MISCELLANEOUS Questions

  1. Why were the scientists not able to observe most of the cell organelles before 1940?
  2. What is the function of the cell wall?
  3. Why are lysosomes called digestive bags or suicide bags?
  4. Why are peroxisomes mostly found in kidney and liver cells?
  5. Why are mitochondria also called ‘The Power House of cell’?
  6. There would be no plant life if chloroplasts did not exist. Justify.
  7. Why is the Golgi apparatus called the secretory organelle of the cell?

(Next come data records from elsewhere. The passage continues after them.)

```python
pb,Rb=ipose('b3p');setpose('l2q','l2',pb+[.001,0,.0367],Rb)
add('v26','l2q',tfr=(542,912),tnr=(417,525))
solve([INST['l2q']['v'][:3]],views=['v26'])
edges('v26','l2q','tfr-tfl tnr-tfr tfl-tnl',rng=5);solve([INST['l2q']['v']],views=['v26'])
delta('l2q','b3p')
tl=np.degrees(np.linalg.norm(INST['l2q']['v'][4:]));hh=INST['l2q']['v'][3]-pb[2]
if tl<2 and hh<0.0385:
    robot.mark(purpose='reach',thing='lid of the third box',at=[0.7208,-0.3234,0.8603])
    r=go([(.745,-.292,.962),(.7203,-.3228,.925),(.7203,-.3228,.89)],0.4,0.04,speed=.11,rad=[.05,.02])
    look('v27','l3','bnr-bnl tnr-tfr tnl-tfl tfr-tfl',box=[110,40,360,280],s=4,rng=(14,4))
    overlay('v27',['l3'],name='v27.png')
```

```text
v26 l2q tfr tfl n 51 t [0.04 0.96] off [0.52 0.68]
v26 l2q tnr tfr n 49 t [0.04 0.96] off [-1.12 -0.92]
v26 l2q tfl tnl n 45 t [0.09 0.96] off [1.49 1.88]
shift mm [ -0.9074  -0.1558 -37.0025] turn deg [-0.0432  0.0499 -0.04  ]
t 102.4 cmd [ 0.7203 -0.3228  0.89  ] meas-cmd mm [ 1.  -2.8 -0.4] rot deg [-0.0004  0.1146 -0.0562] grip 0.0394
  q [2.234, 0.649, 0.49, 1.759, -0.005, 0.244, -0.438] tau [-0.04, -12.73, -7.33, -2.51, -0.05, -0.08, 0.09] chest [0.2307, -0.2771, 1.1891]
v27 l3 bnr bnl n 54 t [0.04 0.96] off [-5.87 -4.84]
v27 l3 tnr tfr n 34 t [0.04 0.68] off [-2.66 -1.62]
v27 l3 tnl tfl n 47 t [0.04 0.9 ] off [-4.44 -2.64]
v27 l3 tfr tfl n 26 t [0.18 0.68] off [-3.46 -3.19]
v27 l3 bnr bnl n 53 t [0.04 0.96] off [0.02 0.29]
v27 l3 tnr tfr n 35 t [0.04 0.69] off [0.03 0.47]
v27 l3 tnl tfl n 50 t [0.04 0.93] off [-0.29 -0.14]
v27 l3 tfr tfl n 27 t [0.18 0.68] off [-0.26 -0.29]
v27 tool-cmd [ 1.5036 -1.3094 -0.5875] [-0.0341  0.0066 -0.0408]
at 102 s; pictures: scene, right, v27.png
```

  8. Why is variation not possible in mitotic division of cells?
  9. The daughter cell of meiotic division is different from the parent cells. Explain.
  10. Differentiate between smooth and rough endoplasmic reticulum.
  11. Give the importance of cristae in mitochondria.
  12. Give one similarity and one dissimilarity between plastids and mitochondria.
  13. In many plant cells the nucleus and other cell organelles are pushed near the boundary walls.
    Explain.
  14. Differentiate between the cell of an elephant and a plant cell (2 differences).
  15. During cell division, the number of chromosomes in a cell becomes half of what it was
    initially. What type of cell is it? Name the type of cell division.
  16. Why does not a child exactly resemble his father or mother?
  17. Identify the diagrams given below. To which stage of mitosis do they belong? Give reasons.
  18. In which phase of cell division do the following occur:
    a) Disappearance of nuclear envelope
    b) Development of spindle
    c) Reappearance of nuclear membrane
    d) Reorganization of nucleus at the poles of the dividing cells
  19. Give two characteristics unique to meiotic division.
  20. Name two components that the cell membrane encloses.
  21. What are the two types of endoplasmic reticulum (ER)?
  22. Define the endoplasmic reticulum.
  23. What is the cell theory? Who proposed it? When?
  24. What are lysosomes?
  25. What are peroxisomes?
  26. Name the important function of peroxisomes.
  27. What is the difference between vacuoles of plant and animal cells?
  28. When and how is the cell plate formed?
  29. In meiosis, why is a reduction in number of chromosomes necessary in the germ cell?
  30. Give two differences between Meiosis and Mitosis.